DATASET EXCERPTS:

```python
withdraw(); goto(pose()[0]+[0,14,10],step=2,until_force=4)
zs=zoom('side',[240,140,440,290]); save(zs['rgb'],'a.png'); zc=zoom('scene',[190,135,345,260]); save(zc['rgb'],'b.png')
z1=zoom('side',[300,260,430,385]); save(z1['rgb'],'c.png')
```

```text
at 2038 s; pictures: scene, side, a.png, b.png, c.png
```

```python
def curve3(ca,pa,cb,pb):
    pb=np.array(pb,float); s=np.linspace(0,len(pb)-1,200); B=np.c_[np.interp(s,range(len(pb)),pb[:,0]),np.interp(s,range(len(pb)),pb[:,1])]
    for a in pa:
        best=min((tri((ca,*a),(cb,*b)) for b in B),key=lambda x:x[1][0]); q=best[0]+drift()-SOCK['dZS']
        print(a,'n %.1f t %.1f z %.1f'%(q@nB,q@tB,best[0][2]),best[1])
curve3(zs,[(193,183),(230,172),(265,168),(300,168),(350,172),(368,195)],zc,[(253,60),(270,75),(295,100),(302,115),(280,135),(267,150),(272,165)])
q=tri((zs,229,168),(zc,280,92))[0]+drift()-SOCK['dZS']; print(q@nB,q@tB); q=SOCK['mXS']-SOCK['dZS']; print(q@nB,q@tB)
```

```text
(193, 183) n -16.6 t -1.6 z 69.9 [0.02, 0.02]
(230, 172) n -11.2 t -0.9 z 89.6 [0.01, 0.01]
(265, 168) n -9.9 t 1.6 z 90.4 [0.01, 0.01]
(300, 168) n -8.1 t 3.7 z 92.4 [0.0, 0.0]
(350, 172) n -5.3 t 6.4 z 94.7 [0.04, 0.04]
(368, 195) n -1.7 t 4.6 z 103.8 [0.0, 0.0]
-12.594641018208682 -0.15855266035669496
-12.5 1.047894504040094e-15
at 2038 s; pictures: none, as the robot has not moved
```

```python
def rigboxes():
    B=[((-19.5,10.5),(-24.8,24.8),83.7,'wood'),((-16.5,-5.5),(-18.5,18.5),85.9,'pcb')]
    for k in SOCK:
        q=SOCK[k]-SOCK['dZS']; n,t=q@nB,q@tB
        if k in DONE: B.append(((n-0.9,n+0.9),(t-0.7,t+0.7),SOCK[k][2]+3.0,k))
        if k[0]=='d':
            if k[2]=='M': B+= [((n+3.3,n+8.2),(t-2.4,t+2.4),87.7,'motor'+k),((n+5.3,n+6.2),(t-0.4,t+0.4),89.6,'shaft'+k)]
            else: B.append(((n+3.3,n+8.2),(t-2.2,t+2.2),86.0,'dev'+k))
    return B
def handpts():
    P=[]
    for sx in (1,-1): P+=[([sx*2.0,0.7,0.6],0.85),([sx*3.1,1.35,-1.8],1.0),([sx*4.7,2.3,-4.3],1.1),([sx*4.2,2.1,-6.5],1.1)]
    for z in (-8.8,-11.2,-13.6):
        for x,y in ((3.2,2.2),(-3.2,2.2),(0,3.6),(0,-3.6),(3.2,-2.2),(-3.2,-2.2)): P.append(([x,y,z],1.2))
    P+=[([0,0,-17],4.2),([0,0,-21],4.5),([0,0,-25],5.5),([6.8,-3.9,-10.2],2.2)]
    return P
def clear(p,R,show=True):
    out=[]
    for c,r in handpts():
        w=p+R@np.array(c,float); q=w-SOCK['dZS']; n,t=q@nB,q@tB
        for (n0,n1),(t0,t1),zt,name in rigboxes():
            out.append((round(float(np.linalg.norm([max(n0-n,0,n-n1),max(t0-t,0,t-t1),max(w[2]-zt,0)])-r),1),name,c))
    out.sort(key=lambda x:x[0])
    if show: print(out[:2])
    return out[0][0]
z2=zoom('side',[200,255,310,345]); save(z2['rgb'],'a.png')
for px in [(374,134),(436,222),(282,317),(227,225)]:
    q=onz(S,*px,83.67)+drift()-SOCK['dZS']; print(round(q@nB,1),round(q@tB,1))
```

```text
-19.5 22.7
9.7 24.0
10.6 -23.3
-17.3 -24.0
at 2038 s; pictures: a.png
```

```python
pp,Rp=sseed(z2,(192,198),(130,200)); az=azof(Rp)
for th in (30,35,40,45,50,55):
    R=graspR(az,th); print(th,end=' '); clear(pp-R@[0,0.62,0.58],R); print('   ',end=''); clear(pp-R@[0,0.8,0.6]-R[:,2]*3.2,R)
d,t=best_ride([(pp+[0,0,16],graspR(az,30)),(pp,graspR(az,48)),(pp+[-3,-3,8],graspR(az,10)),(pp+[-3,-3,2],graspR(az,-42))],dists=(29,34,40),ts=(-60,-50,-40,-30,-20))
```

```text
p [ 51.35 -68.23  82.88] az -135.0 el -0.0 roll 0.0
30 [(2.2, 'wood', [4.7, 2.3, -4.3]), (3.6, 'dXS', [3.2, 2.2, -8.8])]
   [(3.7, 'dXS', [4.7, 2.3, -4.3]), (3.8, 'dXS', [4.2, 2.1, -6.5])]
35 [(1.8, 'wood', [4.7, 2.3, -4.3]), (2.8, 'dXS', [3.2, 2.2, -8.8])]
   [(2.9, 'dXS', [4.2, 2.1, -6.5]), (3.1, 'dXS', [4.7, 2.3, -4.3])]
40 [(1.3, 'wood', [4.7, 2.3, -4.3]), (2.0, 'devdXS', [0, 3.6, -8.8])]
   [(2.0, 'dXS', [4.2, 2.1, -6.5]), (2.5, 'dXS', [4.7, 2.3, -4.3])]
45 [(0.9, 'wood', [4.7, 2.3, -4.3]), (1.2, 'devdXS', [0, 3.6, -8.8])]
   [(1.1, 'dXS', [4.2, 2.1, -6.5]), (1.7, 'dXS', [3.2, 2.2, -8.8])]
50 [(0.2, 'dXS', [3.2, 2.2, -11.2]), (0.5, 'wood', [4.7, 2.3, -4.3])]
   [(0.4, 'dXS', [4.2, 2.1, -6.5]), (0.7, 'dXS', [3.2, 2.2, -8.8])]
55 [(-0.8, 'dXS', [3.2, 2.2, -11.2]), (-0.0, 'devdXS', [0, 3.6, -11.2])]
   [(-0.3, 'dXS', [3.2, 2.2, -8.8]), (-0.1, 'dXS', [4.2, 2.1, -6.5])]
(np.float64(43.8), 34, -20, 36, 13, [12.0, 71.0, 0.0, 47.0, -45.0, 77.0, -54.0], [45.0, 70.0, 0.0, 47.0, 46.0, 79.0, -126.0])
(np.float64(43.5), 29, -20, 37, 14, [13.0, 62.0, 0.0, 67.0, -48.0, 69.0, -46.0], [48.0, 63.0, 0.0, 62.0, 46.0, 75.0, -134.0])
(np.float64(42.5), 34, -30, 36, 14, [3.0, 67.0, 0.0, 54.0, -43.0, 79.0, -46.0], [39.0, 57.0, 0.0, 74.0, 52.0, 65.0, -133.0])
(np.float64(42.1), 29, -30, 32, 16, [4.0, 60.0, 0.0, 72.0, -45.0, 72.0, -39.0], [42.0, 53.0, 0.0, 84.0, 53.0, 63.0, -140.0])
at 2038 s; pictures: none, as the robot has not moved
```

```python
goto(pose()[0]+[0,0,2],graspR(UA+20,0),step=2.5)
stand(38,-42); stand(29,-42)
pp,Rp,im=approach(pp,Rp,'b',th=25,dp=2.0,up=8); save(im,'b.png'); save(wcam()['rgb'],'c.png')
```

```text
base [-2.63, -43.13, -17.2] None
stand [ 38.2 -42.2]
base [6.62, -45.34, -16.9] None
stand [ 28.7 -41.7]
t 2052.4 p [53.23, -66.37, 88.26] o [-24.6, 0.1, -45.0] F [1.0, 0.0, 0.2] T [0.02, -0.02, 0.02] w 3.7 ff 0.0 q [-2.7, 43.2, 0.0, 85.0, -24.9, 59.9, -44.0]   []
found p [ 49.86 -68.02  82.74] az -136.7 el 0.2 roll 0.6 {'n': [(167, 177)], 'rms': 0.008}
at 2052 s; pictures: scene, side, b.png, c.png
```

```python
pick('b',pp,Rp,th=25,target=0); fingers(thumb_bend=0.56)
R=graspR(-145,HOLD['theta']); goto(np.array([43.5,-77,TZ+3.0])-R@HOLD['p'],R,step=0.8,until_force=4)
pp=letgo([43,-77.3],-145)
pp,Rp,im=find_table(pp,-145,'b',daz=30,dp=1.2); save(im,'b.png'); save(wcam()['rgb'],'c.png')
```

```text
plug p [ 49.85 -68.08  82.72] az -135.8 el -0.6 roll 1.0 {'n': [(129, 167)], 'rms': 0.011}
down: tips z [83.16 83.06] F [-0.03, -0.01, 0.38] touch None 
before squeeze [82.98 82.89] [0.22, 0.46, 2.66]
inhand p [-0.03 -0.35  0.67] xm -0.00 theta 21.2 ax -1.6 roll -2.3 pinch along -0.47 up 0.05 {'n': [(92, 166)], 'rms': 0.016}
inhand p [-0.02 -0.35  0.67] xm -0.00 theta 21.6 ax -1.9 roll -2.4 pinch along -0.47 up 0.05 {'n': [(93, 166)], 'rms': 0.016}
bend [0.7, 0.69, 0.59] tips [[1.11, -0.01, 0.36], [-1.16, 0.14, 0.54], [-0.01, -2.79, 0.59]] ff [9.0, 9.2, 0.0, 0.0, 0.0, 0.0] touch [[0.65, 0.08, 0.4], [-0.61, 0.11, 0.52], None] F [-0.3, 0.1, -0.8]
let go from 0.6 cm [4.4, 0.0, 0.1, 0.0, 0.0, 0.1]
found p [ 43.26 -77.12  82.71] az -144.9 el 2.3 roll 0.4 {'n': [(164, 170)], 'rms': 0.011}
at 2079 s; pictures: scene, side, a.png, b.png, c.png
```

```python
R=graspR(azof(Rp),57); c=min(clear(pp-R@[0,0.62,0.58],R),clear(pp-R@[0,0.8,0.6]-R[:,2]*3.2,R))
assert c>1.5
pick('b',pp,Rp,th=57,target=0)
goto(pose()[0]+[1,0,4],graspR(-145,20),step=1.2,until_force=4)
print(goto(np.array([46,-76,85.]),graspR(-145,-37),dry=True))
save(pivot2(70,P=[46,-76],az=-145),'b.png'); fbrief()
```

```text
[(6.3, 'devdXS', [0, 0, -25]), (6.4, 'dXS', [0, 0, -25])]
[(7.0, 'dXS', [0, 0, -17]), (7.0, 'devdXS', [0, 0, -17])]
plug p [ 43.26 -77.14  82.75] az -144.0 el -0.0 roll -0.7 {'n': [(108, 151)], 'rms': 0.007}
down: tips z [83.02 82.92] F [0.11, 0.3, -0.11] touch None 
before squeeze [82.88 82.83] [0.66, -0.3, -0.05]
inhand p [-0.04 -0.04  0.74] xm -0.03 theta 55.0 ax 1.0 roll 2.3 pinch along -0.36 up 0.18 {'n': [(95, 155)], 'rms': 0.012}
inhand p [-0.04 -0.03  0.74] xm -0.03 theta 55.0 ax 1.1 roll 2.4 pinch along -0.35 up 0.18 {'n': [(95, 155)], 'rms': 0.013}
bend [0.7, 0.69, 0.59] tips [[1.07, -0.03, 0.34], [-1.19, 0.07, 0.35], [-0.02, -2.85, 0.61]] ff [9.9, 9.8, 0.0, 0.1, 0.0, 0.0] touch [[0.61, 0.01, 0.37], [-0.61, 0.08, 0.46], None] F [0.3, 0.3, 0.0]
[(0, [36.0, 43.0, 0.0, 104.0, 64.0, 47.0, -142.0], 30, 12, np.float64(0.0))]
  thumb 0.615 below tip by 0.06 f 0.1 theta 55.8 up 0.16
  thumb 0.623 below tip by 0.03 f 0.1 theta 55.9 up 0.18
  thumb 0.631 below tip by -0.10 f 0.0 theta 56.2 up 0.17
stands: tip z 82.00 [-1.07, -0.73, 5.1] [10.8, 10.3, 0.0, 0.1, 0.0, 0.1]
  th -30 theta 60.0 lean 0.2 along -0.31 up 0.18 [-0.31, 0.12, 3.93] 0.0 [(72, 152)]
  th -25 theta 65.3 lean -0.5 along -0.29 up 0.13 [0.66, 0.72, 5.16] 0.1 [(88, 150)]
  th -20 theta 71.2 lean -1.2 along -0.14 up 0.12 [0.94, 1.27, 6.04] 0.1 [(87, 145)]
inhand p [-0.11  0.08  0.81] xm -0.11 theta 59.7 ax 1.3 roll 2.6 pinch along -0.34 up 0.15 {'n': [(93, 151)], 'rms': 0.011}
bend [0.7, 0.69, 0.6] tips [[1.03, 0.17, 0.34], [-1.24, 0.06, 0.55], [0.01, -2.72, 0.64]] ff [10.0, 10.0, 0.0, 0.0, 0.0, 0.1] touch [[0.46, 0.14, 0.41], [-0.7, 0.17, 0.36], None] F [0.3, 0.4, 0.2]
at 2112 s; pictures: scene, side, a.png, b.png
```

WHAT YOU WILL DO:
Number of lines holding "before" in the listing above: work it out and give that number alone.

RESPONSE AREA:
2